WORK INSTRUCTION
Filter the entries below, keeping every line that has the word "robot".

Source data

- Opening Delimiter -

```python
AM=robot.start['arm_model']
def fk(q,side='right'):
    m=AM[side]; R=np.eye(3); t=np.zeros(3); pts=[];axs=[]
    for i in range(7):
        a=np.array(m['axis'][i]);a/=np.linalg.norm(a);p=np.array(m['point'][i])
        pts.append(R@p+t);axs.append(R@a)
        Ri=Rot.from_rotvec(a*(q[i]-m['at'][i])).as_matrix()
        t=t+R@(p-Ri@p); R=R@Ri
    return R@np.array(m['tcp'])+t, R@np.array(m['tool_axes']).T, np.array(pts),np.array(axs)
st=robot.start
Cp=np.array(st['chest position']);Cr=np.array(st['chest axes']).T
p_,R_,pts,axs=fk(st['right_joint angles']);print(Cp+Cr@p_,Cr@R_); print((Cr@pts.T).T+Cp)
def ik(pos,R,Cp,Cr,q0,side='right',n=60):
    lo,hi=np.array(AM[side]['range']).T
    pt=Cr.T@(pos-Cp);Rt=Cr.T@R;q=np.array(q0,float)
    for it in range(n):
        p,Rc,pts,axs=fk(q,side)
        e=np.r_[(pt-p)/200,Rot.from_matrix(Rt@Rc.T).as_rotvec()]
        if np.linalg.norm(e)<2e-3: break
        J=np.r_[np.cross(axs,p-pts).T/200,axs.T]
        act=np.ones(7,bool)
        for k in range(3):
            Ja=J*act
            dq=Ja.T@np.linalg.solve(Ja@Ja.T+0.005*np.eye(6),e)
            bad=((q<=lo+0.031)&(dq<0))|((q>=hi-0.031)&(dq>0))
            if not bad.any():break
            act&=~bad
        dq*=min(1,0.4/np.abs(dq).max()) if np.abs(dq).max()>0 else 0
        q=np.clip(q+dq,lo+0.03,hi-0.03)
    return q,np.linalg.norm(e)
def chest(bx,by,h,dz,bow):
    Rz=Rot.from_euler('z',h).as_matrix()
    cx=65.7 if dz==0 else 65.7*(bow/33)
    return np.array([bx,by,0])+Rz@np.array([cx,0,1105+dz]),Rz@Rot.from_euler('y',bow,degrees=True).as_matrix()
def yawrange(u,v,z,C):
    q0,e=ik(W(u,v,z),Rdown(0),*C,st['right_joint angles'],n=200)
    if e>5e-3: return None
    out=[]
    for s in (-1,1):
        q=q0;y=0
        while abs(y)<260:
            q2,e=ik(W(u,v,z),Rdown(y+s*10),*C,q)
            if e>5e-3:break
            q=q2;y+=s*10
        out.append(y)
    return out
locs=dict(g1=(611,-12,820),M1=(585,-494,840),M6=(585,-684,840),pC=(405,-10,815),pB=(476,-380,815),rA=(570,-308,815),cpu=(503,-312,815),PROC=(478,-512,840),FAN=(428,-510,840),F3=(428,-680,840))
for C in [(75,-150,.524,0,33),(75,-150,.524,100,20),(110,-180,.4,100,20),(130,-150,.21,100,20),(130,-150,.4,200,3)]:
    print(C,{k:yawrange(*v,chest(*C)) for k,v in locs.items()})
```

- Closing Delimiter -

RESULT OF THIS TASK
AM=robot.start['arm_model']
st=robot.start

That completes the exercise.